Alejandra Magdalena Gils Carbó (born 20 June 1958) is an Argentine jurist who served as the country's Attorney General from 29 August 2012 to 31 December 2017, during the administrations of Cristina Fernández de Kirchner and Mauricio Macri.

==Early life==
Alejandra Gils Carbó was born in Buenos Aires on 20 June 1958. She received her law degree from the University of Buenos Aires in 1981, and obtained a master's degree in political economy from the Latin American Faculty of Social Sciences (FLACSO). She is divorced and has 3 children.

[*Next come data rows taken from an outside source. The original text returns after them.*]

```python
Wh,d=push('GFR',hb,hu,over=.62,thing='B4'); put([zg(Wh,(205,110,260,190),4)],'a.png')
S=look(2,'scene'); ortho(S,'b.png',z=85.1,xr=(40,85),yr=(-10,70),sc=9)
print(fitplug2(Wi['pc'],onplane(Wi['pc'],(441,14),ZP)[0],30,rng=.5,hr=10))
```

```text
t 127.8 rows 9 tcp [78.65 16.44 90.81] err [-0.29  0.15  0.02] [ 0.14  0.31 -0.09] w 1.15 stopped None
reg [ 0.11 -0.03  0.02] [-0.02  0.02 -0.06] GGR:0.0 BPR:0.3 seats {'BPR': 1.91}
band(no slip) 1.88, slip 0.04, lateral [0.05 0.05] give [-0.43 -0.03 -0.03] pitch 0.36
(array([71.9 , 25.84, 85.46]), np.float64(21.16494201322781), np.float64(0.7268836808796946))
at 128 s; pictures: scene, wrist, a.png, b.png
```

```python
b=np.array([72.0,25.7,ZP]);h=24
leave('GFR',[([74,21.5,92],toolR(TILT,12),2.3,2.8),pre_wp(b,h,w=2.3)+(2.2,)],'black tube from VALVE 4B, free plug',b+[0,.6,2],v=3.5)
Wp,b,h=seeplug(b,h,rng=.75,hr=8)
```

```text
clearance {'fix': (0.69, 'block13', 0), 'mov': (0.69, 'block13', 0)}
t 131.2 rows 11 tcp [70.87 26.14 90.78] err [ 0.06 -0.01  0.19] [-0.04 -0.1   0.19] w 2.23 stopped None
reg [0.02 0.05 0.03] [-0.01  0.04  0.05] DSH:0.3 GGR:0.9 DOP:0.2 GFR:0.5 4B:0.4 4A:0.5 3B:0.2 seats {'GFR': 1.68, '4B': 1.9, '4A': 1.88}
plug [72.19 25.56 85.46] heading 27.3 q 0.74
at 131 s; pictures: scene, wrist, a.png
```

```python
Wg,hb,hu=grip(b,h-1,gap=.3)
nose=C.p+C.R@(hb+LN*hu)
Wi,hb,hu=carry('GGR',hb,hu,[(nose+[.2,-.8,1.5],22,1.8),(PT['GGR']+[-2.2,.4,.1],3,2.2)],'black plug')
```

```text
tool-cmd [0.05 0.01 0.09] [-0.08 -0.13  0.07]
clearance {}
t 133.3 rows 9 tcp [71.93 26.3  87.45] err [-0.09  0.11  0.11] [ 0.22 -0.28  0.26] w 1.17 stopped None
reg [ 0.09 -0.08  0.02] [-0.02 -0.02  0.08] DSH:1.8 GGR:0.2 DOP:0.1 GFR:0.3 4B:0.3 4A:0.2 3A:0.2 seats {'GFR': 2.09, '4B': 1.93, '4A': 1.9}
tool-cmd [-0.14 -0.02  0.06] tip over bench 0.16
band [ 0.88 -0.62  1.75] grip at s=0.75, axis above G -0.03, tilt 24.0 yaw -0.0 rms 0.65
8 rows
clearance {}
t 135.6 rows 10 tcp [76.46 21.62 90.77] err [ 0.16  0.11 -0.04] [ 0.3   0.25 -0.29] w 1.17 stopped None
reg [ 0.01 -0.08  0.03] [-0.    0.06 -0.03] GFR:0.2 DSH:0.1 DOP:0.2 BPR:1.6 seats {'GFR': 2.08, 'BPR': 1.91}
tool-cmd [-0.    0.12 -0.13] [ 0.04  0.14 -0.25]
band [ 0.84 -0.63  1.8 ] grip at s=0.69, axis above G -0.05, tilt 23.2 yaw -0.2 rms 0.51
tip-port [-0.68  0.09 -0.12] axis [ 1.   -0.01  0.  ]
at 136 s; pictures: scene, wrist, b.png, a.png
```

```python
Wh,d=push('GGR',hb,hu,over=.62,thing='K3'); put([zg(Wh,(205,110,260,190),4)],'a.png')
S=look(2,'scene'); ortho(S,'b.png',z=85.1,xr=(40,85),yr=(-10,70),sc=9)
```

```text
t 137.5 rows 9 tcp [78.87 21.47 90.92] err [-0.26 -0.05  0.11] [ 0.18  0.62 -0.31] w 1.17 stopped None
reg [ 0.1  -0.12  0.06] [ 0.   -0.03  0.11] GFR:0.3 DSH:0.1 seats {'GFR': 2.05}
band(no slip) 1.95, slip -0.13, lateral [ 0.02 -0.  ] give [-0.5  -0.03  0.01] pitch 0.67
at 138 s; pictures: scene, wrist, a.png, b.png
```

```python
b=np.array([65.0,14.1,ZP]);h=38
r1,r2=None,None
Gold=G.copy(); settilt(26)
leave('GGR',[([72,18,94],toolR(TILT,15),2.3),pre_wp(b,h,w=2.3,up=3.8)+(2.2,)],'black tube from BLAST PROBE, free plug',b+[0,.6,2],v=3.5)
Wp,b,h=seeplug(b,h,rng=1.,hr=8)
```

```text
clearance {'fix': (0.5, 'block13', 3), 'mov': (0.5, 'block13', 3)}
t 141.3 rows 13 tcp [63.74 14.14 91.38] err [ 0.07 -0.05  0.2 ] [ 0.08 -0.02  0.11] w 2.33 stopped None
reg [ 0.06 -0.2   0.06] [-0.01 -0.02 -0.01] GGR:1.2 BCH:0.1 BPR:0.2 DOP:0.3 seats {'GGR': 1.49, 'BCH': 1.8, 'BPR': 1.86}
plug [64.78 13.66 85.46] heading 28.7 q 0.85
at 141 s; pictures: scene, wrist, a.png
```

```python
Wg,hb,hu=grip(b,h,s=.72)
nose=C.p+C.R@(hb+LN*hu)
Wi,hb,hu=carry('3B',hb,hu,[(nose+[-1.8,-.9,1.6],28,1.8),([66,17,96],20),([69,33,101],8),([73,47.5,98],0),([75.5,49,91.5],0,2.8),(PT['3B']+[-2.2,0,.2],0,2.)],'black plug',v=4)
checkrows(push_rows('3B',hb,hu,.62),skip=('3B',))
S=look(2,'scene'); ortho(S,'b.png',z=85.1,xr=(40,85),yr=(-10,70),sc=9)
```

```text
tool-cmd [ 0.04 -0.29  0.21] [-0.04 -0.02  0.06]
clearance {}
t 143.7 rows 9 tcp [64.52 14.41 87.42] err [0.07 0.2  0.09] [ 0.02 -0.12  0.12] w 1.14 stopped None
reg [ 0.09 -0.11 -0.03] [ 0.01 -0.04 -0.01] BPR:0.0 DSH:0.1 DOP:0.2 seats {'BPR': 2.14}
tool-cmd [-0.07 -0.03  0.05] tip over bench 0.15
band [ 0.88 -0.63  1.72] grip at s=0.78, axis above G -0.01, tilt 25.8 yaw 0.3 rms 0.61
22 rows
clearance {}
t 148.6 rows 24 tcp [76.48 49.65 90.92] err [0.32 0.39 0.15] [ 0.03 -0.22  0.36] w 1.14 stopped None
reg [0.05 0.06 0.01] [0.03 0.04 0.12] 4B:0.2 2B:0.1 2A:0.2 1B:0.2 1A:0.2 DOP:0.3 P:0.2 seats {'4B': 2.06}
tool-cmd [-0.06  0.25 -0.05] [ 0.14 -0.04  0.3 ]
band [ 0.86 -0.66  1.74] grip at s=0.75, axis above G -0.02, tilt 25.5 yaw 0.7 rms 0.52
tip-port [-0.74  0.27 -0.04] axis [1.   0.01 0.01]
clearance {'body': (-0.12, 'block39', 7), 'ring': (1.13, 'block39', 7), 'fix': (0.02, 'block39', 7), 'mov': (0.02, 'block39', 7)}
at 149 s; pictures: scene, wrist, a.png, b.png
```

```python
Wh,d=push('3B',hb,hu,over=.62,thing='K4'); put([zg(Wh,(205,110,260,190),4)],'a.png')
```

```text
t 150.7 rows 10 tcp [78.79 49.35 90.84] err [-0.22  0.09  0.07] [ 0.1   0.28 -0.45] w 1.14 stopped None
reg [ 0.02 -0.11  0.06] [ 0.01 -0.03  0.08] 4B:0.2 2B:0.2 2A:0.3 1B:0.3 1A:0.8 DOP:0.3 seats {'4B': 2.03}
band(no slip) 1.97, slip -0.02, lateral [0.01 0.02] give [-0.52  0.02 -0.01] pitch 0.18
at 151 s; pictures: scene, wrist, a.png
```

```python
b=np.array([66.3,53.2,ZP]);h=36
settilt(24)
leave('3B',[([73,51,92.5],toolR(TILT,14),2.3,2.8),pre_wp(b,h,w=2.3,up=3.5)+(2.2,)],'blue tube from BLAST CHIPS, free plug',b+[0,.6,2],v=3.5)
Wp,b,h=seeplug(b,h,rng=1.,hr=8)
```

She is the author of the book Régimen legal de las bases de datos y Habeas Data (Legal Regime of Databases and Habeas Data), published in 2001, and contributed to Manual para fortalecimiento de Consejos Directivos de Organizaciones sin fines de lucro (Manual for Strengthening Boards of Directors of Nonprofit Organizations) and Los Derechos Humanos en la Jurisprudencia de la Corte (Human Rights in the Jurisprudence of the Court).

In 1982, she began to practice law at Estudio Fargosi, where she worked for five years.

==Career==
In 1987, she entered public service, as secretary of a commercial court of first instance, presided over by Atilio González. That same year she began to teach at the Universidad del Salvador, as an adjunct professor of Helios Guerrero in the commercial law chair. She was also a professor at the University of Belgrano in the chair "Papers of Commerce and Collective Executions" between 1991 and 1999, among other academic positions.

She was promoted to the position of attorney general of Sala E of the Commercial Appeals Chamber, and in 1994 she entered the Public Prosecutor's Office.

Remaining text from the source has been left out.